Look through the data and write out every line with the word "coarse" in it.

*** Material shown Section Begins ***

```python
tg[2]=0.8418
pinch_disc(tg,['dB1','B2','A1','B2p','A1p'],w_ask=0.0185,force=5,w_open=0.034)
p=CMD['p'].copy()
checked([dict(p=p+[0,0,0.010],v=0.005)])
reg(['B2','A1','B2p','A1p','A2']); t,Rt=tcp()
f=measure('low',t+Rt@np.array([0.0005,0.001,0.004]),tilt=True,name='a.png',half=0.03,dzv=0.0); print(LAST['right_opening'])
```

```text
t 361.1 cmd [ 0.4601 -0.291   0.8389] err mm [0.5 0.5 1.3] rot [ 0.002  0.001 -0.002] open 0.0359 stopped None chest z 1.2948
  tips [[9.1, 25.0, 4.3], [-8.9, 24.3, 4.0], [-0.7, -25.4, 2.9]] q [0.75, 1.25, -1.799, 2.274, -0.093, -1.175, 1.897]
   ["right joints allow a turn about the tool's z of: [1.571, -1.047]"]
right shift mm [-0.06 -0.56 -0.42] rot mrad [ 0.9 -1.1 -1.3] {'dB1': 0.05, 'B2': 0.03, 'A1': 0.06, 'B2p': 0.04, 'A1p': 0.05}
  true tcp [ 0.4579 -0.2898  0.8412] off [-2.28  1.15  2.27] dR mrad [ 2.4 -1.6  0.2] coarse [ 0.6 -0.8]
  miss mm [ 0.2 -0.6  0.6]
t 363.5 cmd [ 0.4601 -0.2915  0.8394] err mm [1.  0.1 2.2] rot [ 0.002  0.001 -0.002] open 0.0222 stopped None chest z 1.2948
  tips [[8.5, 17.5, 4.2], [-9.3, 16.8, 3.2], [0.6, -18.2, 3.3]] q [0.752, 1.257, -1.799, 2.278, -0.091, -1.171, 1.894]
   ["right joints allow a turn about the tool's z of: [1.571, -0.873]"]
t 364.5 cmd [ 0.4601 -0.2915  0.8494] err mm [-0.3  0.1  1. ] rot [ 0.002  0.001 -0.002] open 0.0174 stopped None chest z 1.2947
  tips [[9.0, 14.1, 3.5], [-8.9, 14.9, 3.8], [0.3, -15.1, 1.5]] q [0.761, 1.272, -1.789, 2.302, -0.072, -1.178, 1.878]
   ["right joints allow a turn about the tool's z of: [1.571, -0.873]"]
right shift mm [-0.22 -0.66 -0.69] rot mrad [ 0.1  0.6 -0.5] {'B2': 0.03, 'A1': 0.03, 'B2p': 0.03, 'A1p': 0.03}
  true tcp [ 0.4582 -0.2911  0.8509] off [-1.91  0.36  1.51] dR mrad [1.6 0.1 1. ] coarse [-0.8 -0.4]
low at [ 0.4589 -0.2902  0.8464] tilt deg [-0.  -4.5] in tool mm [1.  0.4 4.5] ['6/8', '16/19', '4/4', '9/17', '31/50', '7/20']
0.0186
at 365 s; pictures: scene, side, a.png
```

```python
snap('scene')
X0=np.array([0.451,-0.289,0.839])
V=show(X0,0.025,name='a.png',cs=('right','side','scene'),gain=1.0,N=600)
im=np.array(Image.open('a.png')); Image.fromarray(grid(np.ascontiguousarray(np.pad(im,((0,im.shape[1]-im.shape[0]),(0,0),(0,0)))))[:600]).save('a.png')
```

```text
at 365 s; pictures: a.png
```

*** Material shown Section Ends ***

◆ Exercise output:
  true tcp [ 0.4579 -0.2898  0.8412] off [-2.28  1.15  2.27] dR mrad [ 2.4 -1.6  0.2] coarse [ 0.6 -0.8]
  true tcp [ 0.4582 -0.2911  0.8509] off [-1.91  0.36  1.51] dR mrad [1.6 0.1 1. ] coarse [-0.8 -0.4]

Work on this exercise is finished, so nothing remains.